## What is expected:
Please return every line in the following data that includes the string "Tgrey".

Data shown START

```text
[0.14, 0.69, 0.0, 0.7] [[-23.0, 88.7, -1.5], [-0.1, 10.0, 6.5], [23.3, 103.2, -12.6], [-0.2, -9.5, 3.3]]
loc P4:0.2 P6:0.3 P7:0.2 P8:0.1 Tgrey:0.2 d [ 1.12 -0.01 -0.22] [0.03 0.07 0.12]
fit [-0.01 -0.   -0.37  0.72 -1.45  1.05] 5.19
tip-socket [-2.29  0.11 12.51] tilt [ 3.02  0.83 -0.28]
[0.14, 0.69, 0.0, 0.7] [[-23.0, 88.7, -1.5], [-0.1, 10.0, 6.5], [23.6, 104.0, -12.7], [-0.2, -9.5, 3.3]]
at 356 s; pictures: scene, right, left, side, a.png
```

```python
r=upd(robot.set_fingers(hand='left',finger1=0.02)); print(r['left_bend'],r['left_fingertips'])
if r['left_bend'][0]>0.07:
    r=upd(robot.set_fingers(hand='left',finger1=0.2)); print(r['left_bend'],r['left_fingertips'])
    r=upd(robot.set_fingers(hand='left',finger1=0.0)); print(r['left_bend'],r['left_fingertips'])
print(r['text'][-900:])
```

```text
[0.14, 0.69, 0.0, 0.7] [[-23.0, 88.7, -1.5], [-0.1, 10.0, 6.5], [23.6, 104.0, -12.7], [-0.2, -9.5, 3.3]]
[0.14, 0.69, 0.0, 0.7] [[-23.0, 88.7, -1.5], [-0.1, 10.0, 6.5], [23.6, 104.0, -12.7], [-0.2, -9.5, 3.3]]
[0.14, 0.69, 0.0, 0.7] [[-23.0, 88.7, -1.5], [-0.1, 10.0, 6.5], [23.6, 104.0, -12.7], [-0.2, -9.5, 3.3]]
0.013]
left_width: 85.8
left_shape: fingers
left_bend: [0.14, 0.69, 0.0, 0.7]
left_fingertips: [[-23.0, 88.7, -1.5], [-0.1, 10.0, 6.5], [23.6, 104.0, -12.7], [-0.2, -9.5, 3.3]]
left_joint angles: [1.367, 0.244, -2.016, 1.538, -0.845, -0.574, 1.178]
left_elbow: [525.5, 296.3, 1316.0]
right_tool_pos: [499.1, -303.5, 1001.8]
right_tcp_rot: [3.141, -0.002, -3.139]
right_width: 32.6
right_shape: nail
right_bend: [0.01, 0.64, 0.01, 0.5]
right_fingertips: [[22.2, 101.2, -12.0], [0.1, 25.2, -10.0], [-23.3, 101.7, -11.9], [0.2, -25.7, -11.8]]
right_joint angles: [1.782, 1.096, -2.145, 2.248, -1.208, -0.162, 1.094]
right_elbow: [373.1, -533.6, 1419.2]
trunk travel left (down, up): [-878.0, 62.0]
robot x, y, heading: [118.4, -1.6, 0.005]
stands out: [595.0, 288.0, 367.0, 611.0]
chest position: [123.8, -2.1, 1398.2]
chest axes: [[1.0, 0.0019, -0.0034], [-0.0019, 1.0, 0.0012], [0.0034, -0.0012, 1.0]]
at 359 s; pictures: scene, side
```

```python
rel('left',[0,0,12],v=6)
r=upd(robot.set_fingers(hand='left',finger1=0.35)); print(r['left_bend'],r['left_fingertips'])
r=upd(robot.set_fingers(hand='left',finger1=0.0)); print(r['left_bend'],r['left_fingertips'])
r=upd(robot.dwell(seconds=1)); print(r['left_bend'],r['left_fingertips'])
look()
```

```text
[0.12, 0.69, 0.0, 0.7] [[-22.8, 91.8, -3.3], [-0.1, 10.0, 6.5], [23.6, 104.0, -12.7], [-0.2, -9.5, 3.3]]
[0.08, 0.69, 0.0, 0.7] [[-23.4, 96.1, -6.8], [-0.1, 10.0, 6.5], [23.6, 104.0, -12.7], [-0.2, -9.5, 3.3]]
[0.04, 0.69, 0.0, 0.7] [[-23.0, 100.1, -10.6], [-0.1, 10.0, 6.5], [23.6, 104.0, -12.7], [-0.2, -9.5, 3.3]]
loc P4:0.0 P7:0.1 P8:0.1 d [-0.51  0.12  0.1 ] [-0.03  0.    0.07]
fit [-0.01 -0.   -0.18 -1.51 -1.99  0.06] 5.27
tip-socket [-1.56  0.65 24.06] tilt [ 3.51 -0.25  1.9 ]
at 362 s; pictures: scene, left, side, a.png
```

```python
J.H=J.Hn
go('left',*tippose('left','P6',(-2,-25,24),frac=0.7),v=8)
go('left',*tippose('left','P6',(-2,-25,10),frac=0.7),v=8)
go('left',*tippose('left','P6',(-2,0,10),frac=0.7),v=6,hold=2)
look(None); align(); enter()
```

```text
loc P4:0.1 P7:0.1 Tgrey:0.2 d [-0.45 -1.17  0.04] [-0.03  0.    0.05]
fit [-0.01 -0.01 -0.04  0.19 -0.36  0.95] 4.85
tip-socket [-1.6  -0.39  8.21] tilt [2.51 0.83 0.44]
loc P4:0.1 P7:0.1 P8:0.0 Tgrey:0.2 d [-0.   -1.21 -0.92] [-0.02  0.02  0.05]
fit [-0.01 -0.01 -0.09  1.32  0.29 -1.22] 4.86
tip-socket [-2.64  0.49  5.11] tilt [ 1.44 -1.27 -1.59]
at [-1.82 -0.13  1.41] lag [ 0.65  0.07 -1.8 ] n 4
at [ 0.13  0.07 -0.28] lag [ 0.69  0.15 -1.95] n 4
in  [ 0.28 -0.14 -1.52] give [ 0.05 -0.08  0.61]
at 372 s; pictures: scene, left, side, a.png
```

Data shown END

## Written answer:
loc P4:0.2 P6:0.3 P7:0.2 P8:0.1 Tgrey:0.2 d [ 1.12 -0.01 -0.22] [0.03 0.07 0.12]
loc P4:0.1 P7:0.1 Tgrey:0.2 d [-0.45 -1.17  0.04] [-0.03  0.    0.05]
loc P4:0.1 P7:0.1 P8:0.0 Tgrey:0.2 d [-0.   -1.21 -0.92] [-0.02  0.02  0.05]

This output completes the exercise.